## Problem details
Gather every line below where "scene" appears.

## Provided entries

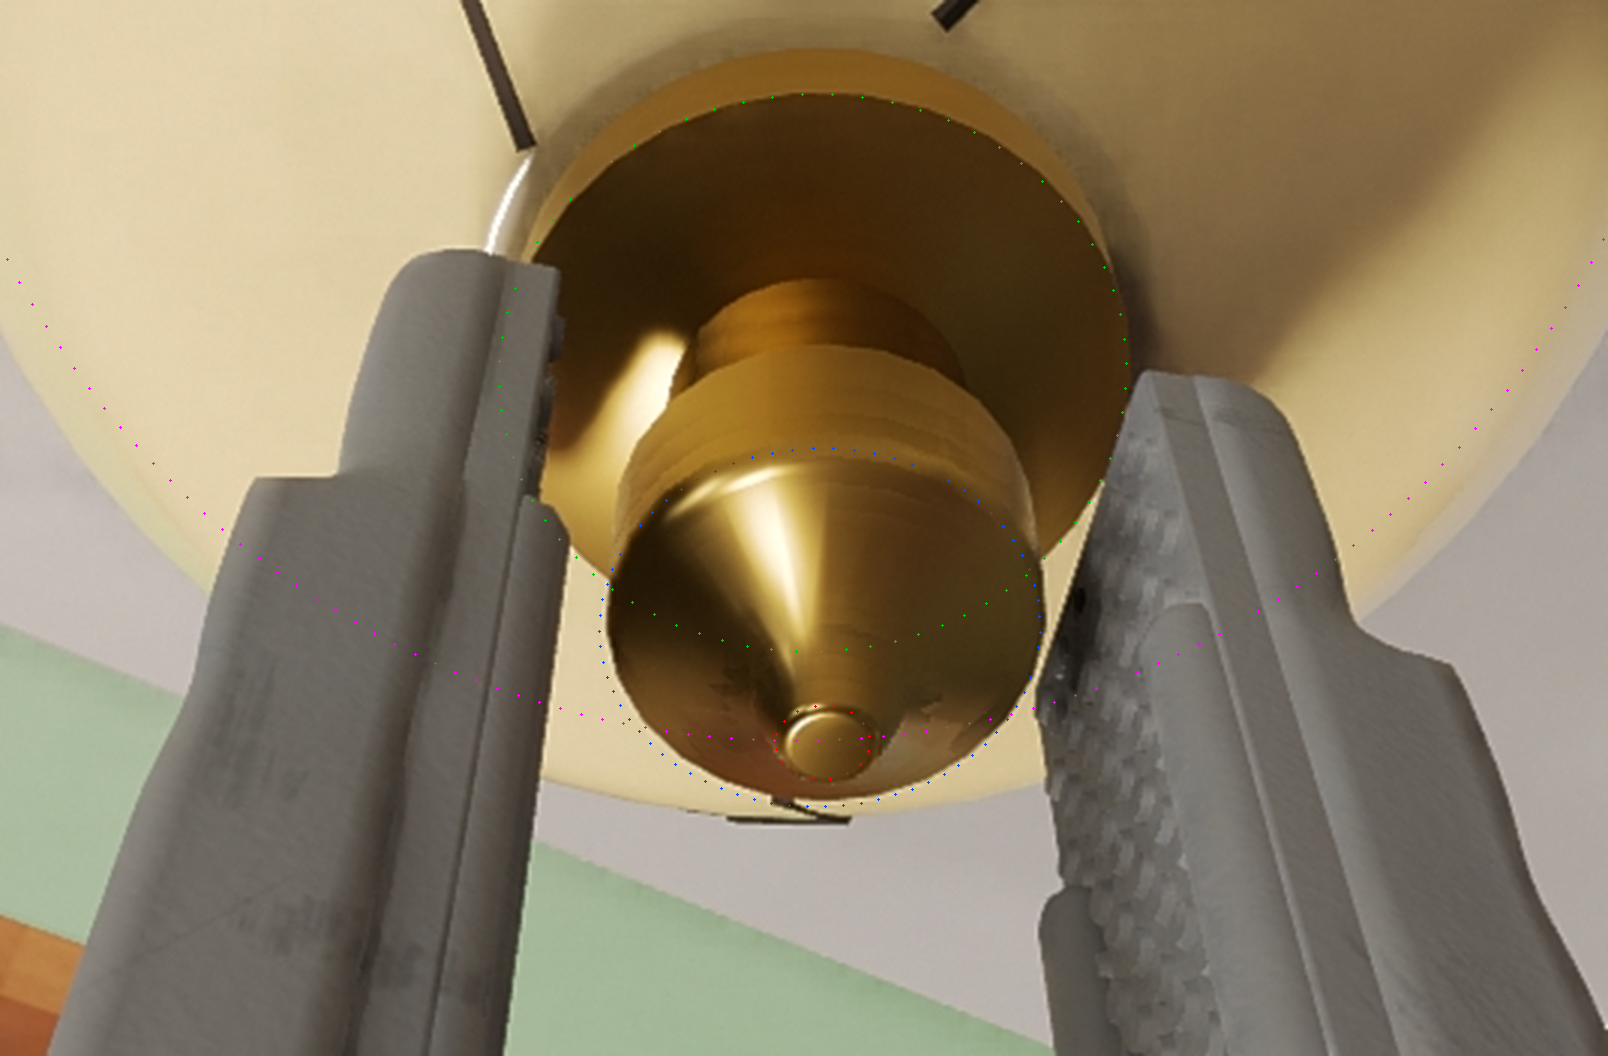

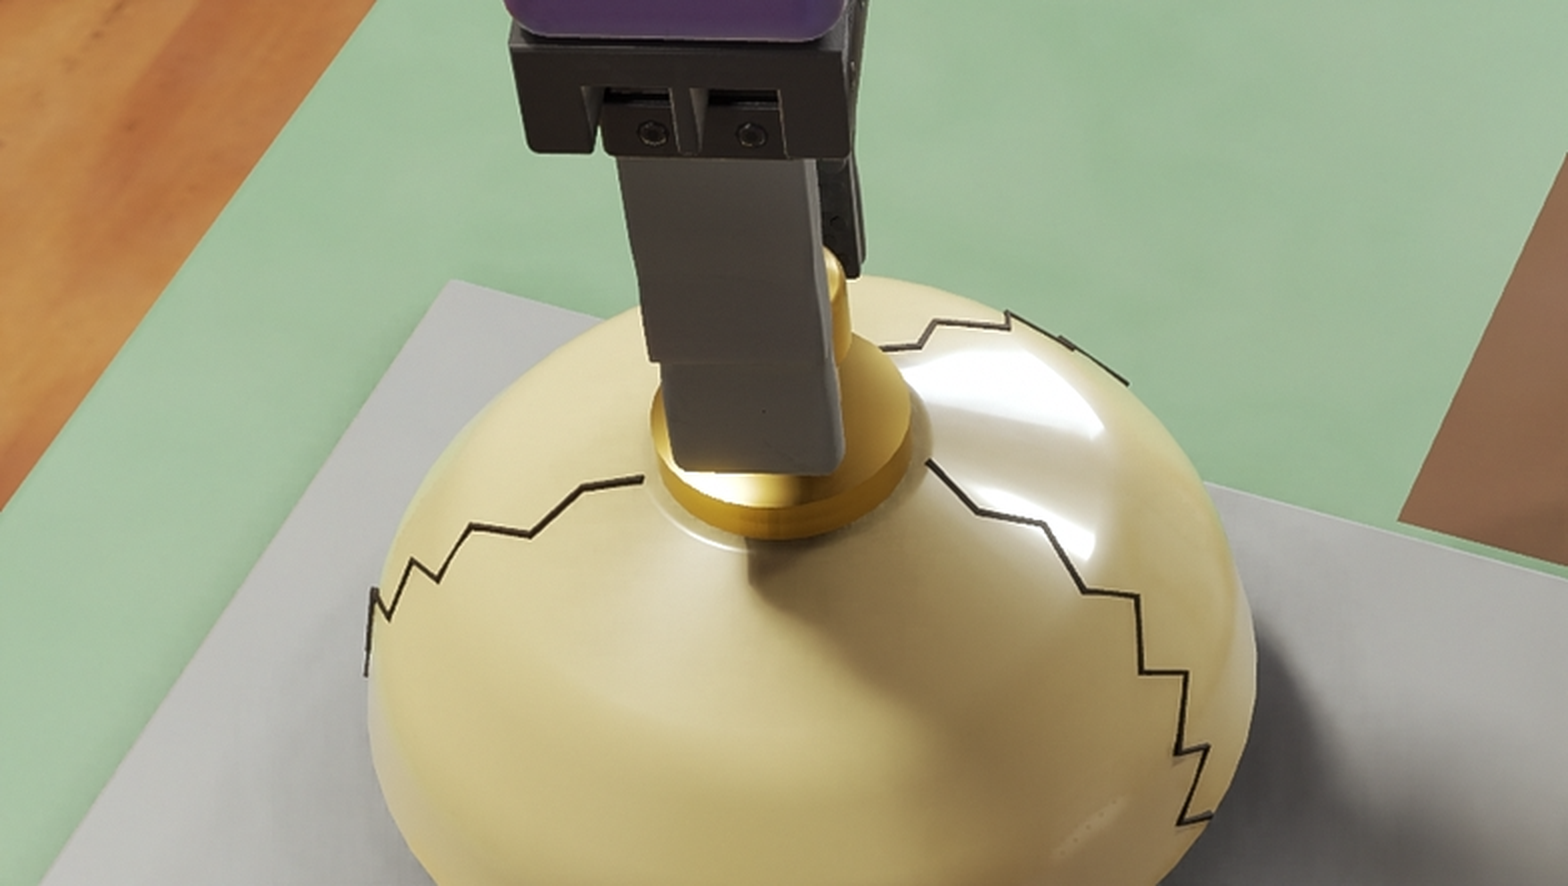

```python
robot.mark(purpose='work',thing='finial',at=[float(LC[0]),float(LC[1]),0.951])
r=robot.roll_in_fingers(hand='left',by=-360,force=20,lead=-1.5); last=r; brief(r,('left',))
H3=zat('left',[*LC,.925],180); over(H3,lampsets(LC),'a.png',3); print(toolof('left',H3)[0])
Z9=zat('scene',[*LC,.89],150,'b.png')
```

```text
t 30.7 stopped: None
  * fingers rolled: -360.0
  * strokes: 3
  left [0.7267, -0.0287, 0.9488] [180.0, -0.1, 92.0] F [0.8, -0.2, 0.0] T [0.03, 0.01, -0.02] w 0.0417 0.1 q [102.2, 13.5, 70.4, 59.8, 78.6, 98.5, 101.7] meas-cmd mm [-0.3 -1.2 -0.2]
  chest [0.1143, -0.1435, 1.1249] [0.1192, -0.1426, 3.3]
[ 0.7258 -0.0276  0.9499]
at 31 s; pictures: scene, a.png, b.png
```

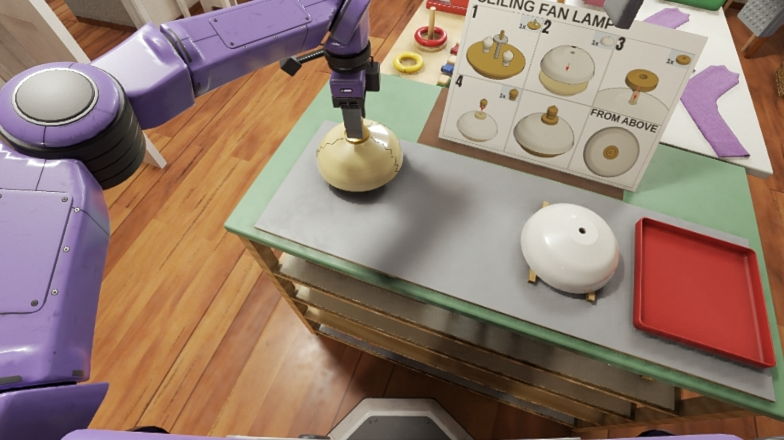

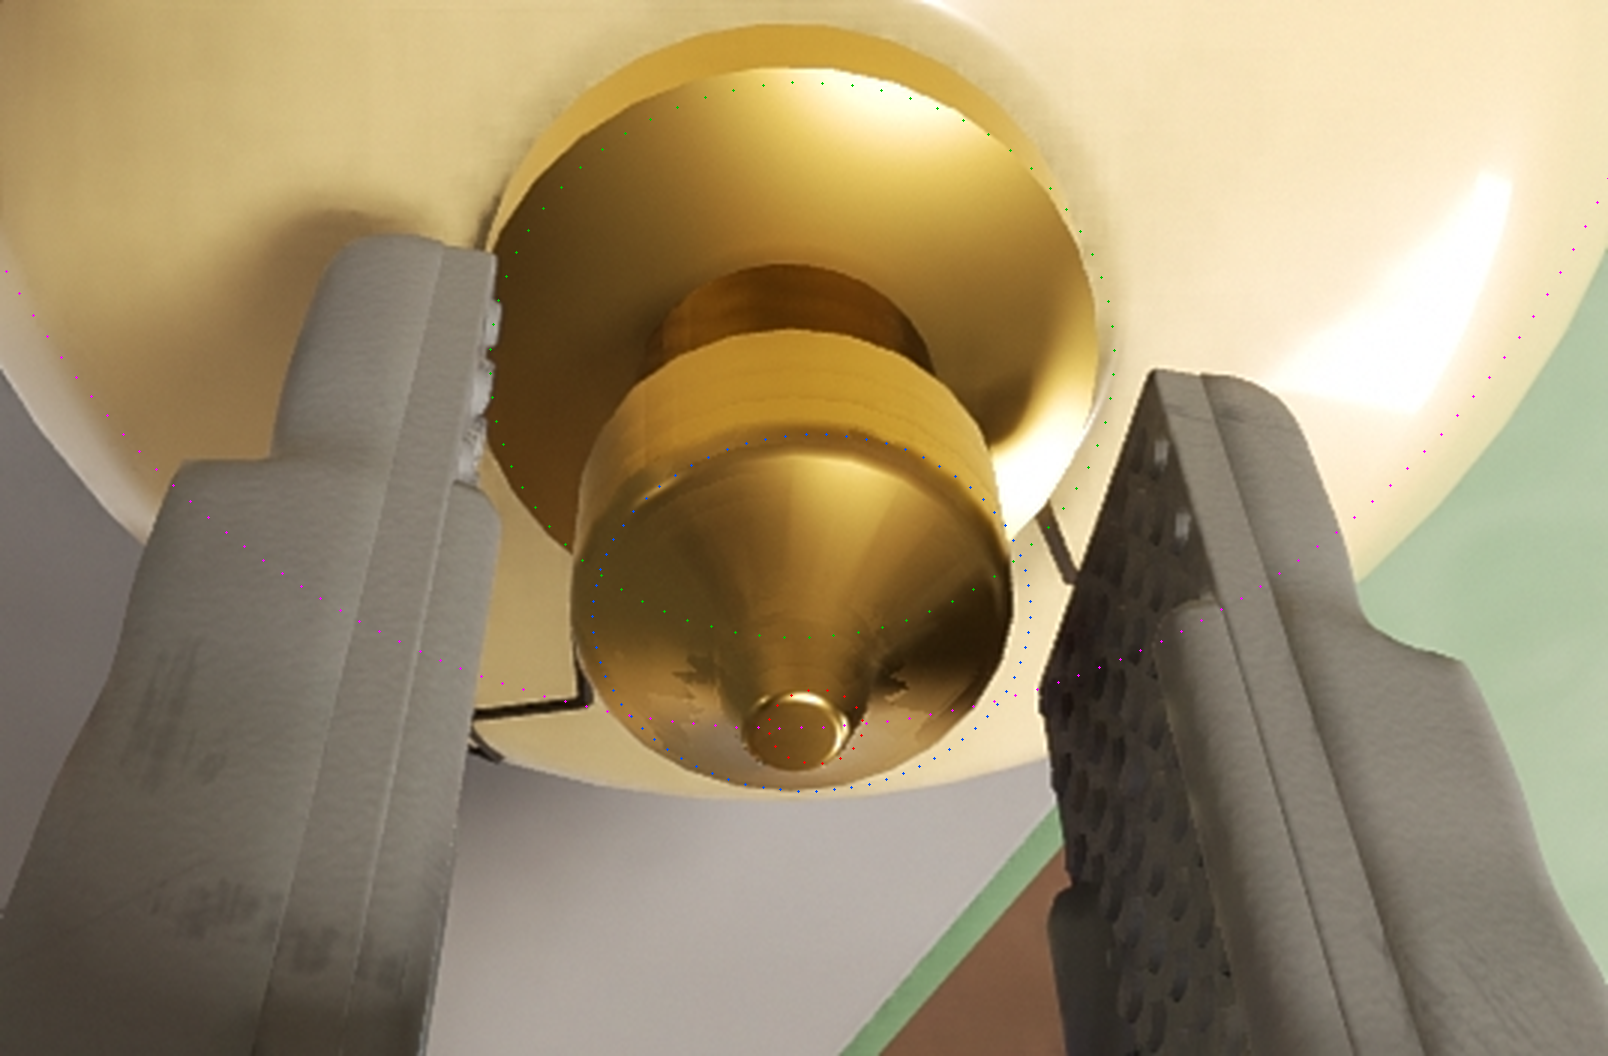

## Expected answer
Z9=zat('scene',[*LC,.89],150,'b.png')
at 31 s; pictures: scene, a.png, b.png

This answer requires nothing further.